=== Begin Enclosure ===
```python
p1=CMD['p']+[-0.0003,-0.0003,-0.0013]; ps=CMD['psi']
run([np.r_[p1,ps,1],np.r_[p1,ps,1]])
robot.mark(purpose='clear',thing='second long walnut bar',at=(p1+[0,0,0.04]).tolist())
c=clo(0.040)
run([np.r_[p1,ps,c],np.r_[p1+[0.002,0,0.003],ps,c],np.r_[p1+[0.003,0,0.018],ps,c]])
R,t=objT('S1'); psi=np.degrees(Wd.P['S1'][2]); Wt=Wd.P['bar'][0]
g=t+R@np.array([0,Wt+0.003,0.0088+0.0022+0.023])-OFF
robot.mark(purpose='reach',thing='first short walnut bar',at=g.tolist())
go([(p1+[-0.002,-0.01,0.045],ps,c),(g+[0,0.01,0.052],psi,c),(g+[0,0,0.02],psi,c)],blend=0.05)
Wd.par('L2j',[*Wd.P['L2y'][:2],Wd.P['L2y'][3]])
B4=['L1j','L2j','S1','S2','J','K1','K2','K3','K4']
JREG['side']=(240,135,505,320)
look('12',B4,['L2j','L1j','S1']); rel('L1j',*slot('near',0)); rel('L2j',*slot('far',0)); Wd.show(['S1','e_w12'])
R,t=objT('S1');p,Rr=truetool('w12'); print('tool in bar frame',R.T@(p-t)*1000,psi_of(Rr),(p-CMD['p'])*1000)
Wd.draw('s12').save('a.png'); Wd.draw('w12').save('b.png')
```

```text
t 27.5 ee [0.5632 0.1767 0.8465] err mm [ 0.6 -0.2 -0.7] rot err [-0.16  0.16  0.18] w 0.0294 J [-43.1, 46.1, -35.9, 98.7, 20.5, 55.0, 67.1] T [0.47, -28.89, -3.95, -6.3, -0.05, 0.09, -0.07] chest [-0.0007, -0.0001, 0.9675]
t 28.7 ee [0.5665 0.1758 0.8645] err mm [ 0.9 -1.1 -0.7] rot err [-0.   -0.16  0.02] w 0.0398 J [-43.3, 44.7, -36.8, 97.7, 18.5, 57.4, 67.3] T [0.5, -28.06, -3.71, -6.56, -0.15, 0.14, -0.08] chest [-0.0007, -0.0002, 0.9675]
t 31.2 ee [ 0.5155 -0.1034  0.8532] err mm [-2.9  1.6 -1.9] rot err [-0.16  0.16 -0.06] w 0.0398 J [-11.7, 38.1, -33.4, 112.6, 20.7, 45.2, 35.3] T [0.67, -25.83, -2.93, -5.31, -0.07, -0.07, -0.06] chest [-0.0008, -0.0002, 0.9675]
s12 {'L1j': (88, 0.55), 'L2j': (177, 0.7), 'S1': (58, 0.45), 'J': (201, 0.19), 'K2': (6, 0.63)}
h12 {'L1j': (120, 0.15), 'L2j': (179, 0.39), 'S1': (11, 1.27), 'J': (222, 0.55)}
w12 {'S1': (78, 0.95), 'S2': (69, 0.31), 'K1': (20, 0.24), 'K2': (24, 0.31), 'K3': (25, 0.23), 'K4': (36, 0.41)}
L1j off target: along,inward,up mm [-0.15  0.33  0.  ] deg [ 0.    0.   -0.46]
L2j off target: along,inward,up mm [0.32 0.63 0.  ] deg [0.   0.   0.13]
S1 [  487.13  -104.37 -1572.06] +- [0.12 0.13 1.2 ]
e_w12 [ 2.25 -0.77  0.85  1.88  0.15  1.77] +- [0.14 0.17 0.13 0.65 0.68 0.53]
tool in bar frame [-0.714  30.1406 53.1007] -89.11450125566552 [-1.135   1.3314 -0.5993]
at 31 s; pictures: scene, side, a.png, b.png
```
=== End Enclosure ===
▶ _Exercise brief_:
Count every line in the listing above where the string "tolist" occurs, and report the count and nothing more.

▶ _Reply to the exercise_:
2